The clear connection between personality factors, social interactions, and emotional intelligence factors contributes to the blurring of the lines between each, but researchers in the field, especially Mayer et al. (1990), Goleman (1995), Bar-On (2004) create clear distinctions between the three components. The arguments presented by each author, although differing in model and approach, generally support the notion that each stand on its own, while offering complimentary features. The three elements- personality traits, social intelligence, and emotional intelligence, when combined with intellectual intelligence does not threaten validity, but rather, strengthens validity of the concept of EI (Ryback, 1998). Bias in Emotional Intelligence Research Throughout the work of Mayer and Salovey (1993), Goleman (1995), and Bar-On (1997) the issue of bias has been raised. The primary concern is method bias. Because of the nature of the research that is done to support EI, self-reporting provides the greatest opportunity for bias (Spector, 2006). Spector (2006) focuses primarily on the method bias while using mixed method research favored by Bar-On (1997). The mixed method bias may be mitigated by using an ability based model (Barbuto & Burbach, 2006). Golemans (1995) EQ Test was developed as ability model research and thus limits the method bias inherent in EI research. The emotional competence inventory (ECI), a method created by Goleman et al. (2002) utilized 360 degree feedback. However, potential biases exist primarily with regard to how employers perceive employees or impressions (true or false) that others may have for the individual in question.
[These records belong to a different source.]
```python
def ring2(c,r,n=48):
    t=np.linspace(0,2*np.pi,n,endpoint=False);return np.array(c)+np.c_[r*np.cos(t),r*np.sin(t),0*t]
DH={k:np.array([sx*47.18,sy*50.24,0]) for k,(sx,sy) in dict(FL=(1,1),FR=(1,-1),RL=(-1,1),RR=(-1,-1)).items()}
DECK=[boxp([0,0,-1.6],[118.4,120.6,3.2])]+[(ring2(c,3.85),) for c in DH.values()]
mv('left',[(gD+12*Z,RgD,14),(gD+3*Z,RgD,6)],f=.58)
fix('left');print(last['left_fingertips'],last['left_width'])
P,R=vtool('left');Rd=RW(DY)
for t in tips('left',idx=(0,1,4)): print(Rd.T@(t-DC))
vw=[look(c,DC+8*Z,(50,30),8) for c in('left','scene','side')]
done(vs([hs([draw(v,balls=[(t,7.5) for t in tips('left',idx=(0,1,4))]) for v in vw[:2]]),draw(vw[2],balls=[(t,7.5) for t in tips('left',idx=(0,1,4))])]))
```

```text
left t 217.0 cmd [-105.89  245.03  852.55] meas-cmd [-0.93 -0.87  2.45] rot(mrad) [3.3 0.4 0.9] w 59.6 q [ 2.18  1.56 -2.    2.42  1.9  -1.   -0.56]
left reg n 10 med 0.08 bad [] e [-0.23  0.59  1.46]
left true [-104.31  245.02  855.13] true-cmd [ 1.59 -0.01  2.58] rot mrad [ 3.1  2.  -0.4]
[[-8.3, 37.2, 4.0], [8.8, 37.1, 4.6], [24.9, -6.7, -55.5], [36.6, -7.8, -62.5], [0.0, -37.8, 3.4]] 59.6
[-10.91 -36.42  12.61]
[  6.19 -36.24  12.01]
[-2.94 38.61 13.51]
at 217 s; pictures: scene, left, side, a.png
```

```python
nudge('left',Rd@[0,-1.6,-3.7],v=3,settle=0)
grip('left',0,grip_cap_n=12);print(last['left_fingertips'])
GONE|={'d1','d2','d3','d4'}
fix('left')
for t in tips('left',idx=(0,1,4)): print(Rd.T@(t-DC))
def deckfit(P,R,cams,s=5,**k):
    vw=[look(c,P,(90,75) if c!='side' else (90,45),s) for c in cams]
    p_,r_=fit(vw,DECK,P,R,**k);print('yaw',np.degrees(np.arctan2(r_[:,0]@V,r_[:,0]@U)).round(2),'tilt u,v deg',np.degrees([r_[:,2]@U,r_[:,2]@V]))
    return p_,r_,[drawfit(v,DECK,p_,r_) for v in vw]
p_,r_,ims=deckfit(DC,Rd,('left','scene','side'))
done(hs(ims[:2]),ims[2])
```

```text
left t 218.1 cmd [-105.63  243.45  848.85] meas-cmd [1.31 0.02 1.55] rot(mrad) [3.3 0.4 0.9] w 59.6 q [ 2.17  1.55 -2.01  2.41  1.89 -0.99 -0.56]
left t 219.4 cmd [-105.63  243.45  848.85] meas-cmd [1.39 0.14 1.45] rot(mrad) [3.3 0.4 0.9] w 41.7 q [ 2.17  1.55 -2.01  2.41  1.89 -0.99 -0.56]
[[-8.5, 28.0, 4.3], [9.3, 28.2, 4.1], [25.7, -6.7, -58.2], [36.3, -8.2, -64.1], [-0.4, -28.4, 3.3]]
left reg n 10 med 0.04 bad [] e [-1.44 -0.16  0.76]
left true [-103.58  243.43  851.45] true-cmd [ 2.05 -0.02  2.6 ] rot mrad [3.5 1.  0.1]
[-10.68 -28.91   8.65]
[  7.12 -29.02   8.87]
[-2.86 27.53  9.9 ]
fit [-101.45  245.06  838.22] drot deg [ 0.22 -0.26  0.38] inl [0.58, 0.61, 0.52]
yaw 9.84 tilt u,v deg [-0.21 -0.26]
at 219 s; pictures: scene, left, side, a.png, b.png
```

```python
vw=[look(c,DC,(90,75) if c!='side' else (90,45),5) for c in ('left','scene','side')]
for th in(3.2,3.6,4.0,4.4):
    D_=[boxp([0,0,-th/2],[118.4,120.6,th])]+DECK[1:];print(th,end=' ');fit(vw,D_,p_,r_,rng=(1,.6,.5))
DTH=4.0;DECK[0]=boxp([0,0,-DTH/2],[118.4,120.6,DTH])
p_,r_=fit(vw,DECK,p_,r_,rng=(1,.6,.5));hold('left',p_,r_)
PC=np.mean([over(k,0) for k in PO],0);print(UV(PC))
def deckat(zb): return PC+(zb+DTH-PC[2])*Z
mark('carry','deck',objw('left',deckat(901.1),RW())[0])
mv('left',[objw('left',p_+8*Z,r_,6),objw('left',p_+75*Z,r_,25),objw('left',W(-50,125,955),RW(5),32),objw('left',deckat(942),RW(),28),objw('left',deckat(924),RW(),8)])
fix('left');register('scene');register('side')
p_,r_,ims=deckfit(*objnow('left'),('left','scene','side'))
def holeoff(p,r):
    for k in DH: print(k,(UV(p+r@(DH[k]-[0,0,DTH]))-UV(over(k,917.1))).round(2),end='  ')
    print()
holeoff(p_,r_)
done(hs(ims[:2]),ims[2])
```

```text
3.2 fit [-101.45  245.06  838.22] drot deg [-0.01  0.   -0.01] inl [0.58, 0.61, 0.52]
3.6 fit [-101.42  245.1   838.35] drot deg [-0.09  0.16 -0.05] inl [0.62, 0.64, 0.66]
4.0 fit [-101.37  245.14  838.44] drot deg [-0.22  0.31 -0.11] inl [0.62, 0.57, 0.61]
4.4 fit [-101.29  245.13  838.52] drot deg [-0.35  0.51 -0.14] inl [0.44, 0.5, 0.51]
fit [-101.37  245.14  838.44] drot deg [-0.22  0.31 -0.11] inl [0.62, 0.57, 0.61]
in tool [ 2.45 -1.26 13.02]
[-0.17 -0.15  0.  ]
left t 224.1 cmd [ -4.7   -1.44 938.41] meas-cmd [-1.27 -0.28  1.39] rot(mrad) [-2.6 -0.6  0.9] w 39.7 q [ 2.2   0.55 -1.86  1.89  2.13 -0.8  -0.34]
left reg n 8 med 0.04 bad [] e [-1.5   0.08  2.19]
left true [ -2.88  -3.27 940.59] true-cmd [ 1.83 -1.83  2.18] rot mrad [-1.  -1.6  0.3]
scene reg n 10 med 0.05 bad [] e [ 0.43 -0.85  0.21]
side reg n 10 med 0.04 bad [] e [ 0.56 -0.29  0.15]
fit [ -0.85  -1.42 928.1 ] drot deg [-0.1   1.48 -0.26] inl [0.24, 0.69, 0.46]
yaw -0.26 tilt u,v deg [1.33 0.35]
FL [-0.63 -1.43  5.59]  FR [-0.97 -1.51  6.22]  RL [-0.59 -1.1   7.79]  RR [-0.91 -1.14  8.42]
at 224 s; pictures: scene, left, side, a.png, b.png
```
These perceptions may color the research and 28

create biased results. Mitigation for this variable was provided by generating feedback from many individuals in order to filter the biases and provide an accurate picture on an individuals EI. The triangulation created by combining 360 degree feedback with self-reporting helps mitigate mono-method bias. This is created when self reporting mechanisms and results are not supported by anything else. Additionally, inflated results from self reporting (Jackson, Stillman, Burke, & Englert, 2007) may further influence bias in research. Again, this is mitigated by a triangulation approach or by using other methods besides self-reporting to gather information from a respondent. Measures of Emotional Intelligence There are many tools available today to measure EI in individuals. A few will be discussed in more detail below. Many are theoretically sound; some are not but most measure similar components of emotional intelligence to arrive at an Emotional Quotient (EQ) similar to that of IQ. The tools referenced below are those that are found to be most useful for this research. Although each has been criticized by some academics for a variety of reasons, most notably the close link to personality assessments, each is a good barometer of the EI competency of the respondent. The tools reviewed have been developed by some of the leading thinkers in the field of emotional intelligence. Those reviewed are: the EQ test developed by Daniel Goleman (1995), the ECI developed by Goleman and Boyatzis (Sala, 2000), EQ-i developed by Bar-On (1997), the SSEIT created by Schutte et al. (1998), and MSCEIT crafted by Mayer et al. (2002).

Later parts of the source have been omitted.